Francuski trener nie ujawnia na razie, kto znajdzie się w kręgu jego zainteresowań. Pierwszy szeroki skład ma podać 8 kwietnia. Trudno się spodziewać wielkich sensacji, chociaż wszyscy oczekują, że do drużyny narodowej wróci wielki nieobecny, kolega Antigi ze Skry Mariusz Wlazły (31 l.), a na rozegranie - odpoczywający w ubiegłym roku od reprezentacji Paweł Zagumny (37 l.).

Przeczytaj: Rhein-Neckar - Vive Kielce. Polacy nie sprostali niemieckiemu gigantowi

- Rewolucji nie będzie, bo Stephane musi się poruszać w dość zamkniętym gronie zawodników - tłumaczy "Super Expressowi" Niemczyk. - Skład tworzy się pod określony pomysł na grę. I podkreślam, że nie zawsze w kadrze grają najlepsi, ale ci, którzy do tego pomysłu najlepiej pasują. W takiej drużynie jak reprezentacja wszystkie trybiki muszą idealnie współpracować, to zawsze jest połączenie umiejętności i charakteru - dodaje twórca sukcesów "Złotek", który ma już swoich faworytów do wyjściowego składu na mundial.

- To są ci gracze, których ja bym widział w zespole - zastrzega. - Do szczytowej formy z najlepszych czasów wraca Paweł Zagumny i on powinien być w szóstce. Widziałbym w niej też Bartosza Kurka i Michała Winiarskiego, choć nie wiem, jak ze zdrowiem tego drugiego po urazie. W odwodzie jest jednak Michał Kubiak, który rozgrywa fantastyczny sezon w lidze. Jeśli utrzyma formę do mistrzostw świata, może być rewelacją mundialu. W ataku coraz mocniejsza jest pozycja Grzegorza Boćka, na środku mamy bogactwo wyboru, z Piotrem Nowakowskim i Grzegorzem Kosokiem na czele - analizuje Niemczyk.

Słynny szkoleniowiec nie zapomina o Wlazłym, który nie mógł się dogadać z poprzednim selekcjonerem Andreą Anastasim i miał wiele pretensji o organizację drużyny narodowej do PZPS.

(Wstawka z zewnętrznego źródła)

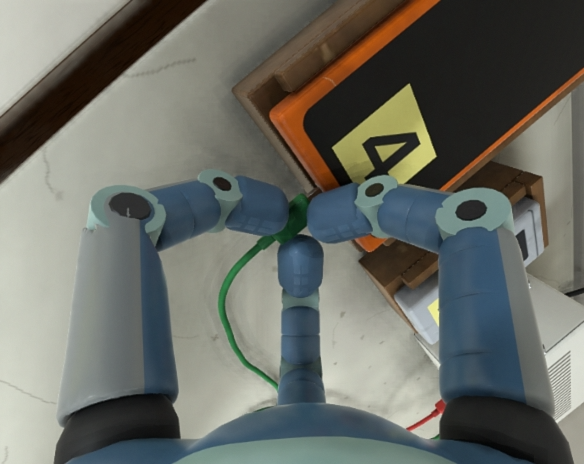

- To oczywiste, że gracz tej klasy powinien być w kadrze - nie ma wątpliwości Niemczyk. - To wspaniały atakujący z wielkim doświadczeniem, choć trzeba mieć na uwadze, że nie będzie się już rozwijał tak jak Bociek. Poza tym on musi bardzo chcieć być w zespole narodowym, a nie tylko chcieć. Na taki turniej jak mistrzostwa świata trzeba czekać z utęsknieniem.